Aus der Patentbeschreibung erfährt der Fachmann weiter, dass sich der Grad der Mikrotexturierung elastomerer Stoffe, die gemäß der Erfindung hergestellt werden, auch in Bezug auf die Zunahme des Oberflächeninhalts der Haut beschreiben lässt. Wo der Schichtstoff starke Texturen zeigt, nimmt der Oberflächeninhalt deutlich zu. Normalerweise erhöht das Mikrotexturieren den Oberflächeninhalt mindestens um 50 Prozent, vorzugsweise jedoch um 100 bis 250 Prozent, wobei die Zunahme des Oberflächeninhalts unmittelbar zu der gesamten Textur und dem "Griff" der Schichtstoff-Oberfläche beiträgt (vgl. Anlage K 2, S. 18, 2. Absatz).

Schließlich zeigt die Patentbeschreibung eine Vielzahl von Eigenschaften auf, welche durch die Mikrotexturierung bzw. Mikrostrukturierung der Hautschicht erzielt werden. So hemmt die Hautschicht die elastische Kraft der Kernschicht mit einer entgegenwirkenden Widerstandskraft. Die Haut streckt sich nach der Aktivierung des Schichtstoffes nicht mit dem Elastomer, sondern faltet sich zu einem starren Flächengebilde auseinander (vgl. Anlage K 2, S. 13 oben). Ferner kann durch die Mikrostrukturierung der Reibungskoeffizient (COF) herabgesetzt werden (vgl. Anlage K 2, S. 13 unten). Darüber hinaus wird durch die mikrotexturierte Oberfläche der Folie deren Beschriftungsfähigkeit verbessert (vgl. Anlage K 2, S. 14, 2. Absatz).

III.

Ausgehend von diesem Verständnis macht die angegriffene Ausführungsform wortsinngemäß von der technischen Lehre von Patentanspruch 1 Gebrauch.

1.

Unstreitig handelt es sich bei der angegriffenen Ausführungsform um einen elastomeren Schichtstoff, der aus einer elastomeren (Kern-) schicht und zwei Außenhäuten besteht (Merkmalsgruppe 1).

2.

Des Weiteren weist der Schichtstoff mit der Kernschicht eine mikrotexturierte elastomere Schicht (Merkmal 2.1.) und zwei mikrotexturierte Außenhäute auf (Merkmal 2.2.).

a)

Soweit die Beklagten im Hinblick auf Merkmal 2.2. zunächst geltend machen, es ergebe sich aus der Patentschrift nicht deutlich, wie die elastomere Kernschicht mikrotexturiert sein soll, da sich die Beschreibung der Mikrotextur nur auf die Hautschichten beziehe, trifft dies nicht zu.

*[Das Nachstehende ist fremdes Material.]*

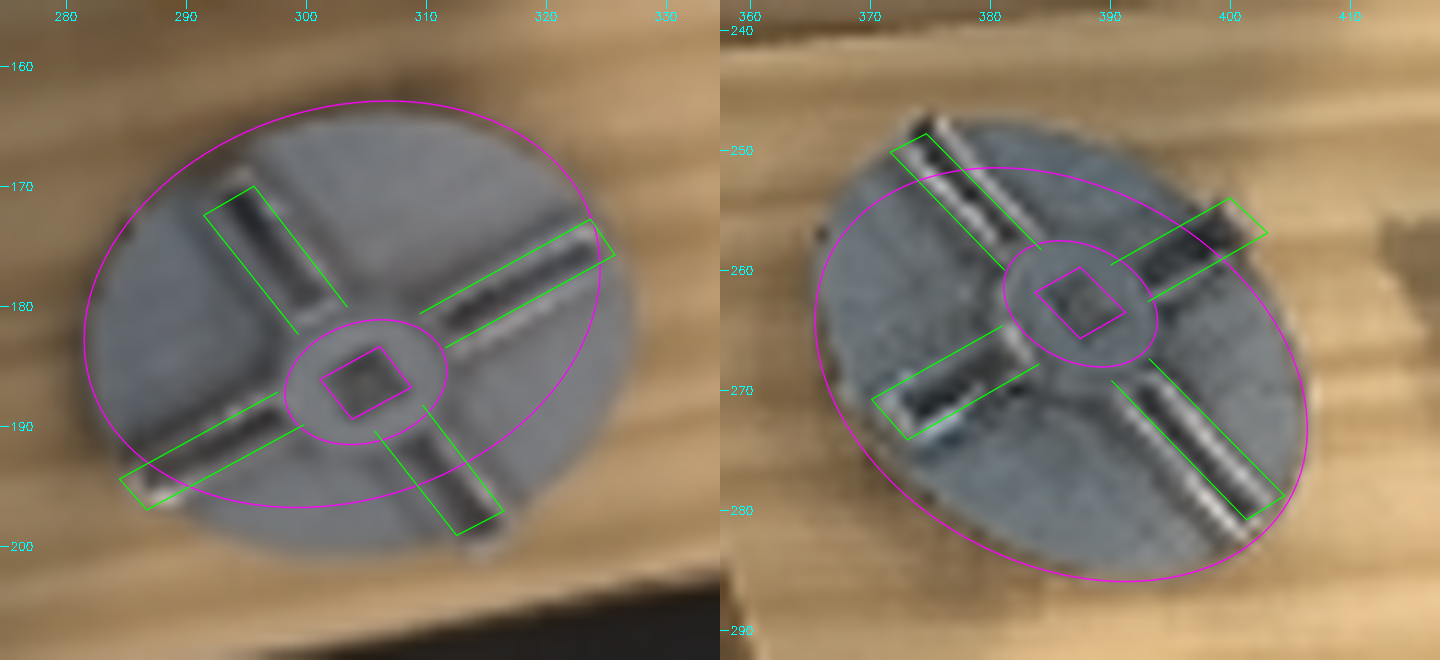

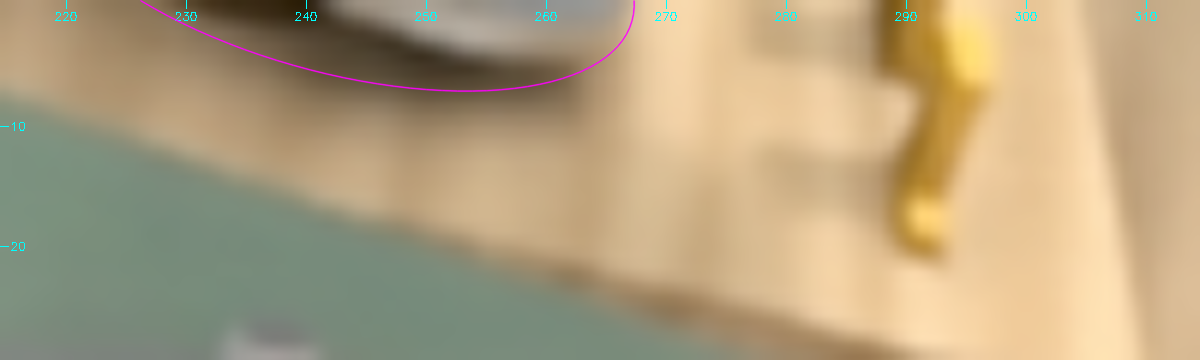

Bereits aus Figur 2 ist ersichtlich, dass dort - anders als bei der in der Klagepatentschrift als Stand der Technik zitierten O- nicht nur die Außenschichten, sondern auch die elastomere Kernschicht Spitzen und Täler aufweist. Dies steht im Einklang mit der Beschreibung des Kontakts zwischen der elastomeren Schicht und der Hautschicht, wonach das Kernmaterial die Hautschicht möglichst vollständig ausfüllen soll (vgl. Anlage K 2, S. 19, 2. Absatz). Das setzt jedoch voraus, dass die Kernschicht ebenfalls mikrotexturiert ist.

b)

Wie aus den Anlagen K 4 - K 6, insbesondere aus der Anlage K 4a, ersichtlich ist, weist die angegriffene Ausführungsform Faltungen mit Spitzen und Tälern auf. Des Weiteren wird diese unstreitig, was auch eine Inaugenscheinnahme der als Anlage B 3 vorgelegten Muster zeigt, durch die menschliche Haut als glatt empfunden. Darüber hinaus hat die Klägerin mit dem als Anlagen K 10 und K 10a vorgelegten Privatgutachten gezeigt, dass die gestreckten Bereiche ("High Stretch-Zonen) wie im Klagepatent beschrieben (vgl. Anlage K 2, S. 16 unten) einen geringeren Glanz aufweisen als die nicht gestreckten Bereiche ("Low Stretch"-Zonen). Das Privatgutachten kommt unter Anwendung verschiedener, im Einzelnen beschriebener Untersuchungsmethoden zu dem Ergebnis, dass der Glanz in den aktivierten Bereichen (HS-Zonen) erheblich geringer als in den unaktivierten Bereichen (LS-Zonen) ist. Dies wird auch durch eine Inaugenscheinnahme der als Anlage B 3 vorgelegten Muster bestätigt. Dort ist der Glanz der helleren, verstreckten Bereiche geringer als der Glanz der dunkleren, unverstreckten Bereiche.

c)

Des Weiteren ist bei der angegriffenen Ausführungsform für das bloßemenschliche Auge wahrnehmbar die Opazität der mikrotexturierten Bereiche gegenüber der Opazität der ungestreckten Bereiche erhöht. Unstreitig handelt es sich bei den hellen Streifen der angegriffenen Ausführungsform um die aktivierten (gestreckten) Bereiche, während die nicht aktivierten (ungestreckten) Bereiche dunkler erscheinen. Entgegen der Auffassung der Beklagten sind hellere Bereiche jedoch nicht allgemein lichtdurchlässiger. Bereits eine Inaugenscheinnahme der durch die Beklagten vorgelegten Muster (Anlage B 3) zeigt, dass die heller erscheinenden Streifen lichtundurchlässiger als die dunkler erscheinenden Streifen sind. Dies wird durch das durch die Klägerin als Anlagen K 7 und K 7a vorgelegte Privatgutachten bestätigt. Bild 8 des Privatgutachtens zeigt deutlich, dass die äußeren, gestretchten Bereiche lichtundurchlässiger als der mittlere, ungestretchte Bereich sind.

d)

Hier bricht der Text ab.